The Work
December 20, 2010 4:21 PM
Debevoise Advising on $8.1 Billion Russian Potash Merger
Posted by Brian Baxter
Two companies controlled by Russian billionaire Suleiman Kerimov have announced plans to combine operations in an $8.1 billion merger that will create the world's second-largest producer of potash after the Potash Corporation of Saskatchewan. Potash is an increasingly valuable ingredient used to make fertilizers, among other products.
OJSC UralKali announced on Monday that it would acquire rival JSC Silvinit for $8.1 billion in cash and stock. Both companies are based in the Russian city of Perm and owned by Kerimov, an oligarch who was reelected to Russia's upper house of parliament in 2008. The announcement comes only a few days after another major natural resource merger saw eight firms land roles on a $1.2 billion deal that gives Russia's nuclear industry access to African uranium.
Debevoise & Plimpton is advising UralKali on its merger with Silvinit. Corporate partners Alan Kartashkin in Moscow and James Scoville in London are leading a Debevoise team that includes associates Evgeniya Berezkina, Maria Kirienko, Maxim Kuleshov, Robert Manson, and Yulia Sazykina. UralKali is itself led by a lawyer.
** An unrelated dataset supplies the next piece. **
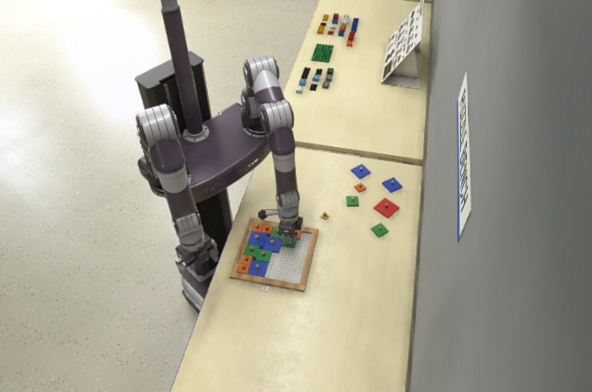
CEO Pavel Grachev, a member of the company's board of directors since September, is a former managing partner of Italian firm Pavia e Ansaldo's Moscow office. UralKali's chairman of the board, Alexander Voloshin, is a politically powerful figure who served from 1999 to 2003 as chief-of-staff to former Russian president Vladimir Putin, now the country's prime minister. Marina Shvetsova serves as UralKali's in-house legal director.
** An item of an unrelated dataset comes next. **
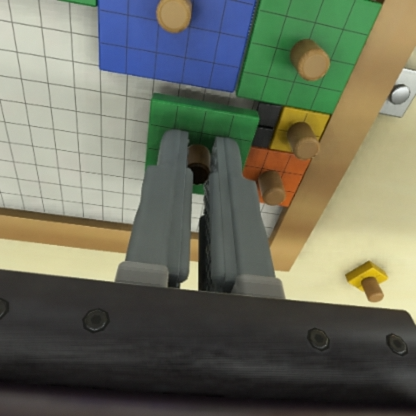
Timur Starostin serves as Silvinit's deputy general director for legal issues. Outside counsel for Silvinit were not available by the time of this post. A Silvinit spokesman did not immediately respond to a request for comment on the identity of the company's outside lawyers. (As we've previously reported, under Russian law, the target itself is usually not part of a deal, as the buyer and shareholders of a target generally negotiate the terms of an acquisition themselves.)
Reuters reports that the merger between Silvinit and UralKali will be executed through a share swap with a cash component of $1.4 billion paid by UralKali for a stake in Silvinit. Kerimov took both potash producers earlier this year from the Russian state-owned bank VTB Bank and since then has had his eye on building a potash empire with his business partners, according to the St. Petersburg Times.
Potash has become a hot commodity in recent months. The substance's rising value has been as a major catalyst for corporate work; BHP Billiton spent $350 million in its ill-fated $40 billion bid for the Potash Corporation of Saskatchewan that ended last month; and some large law firms have recently expanded into the sleepy Canadian province to get closer to the product.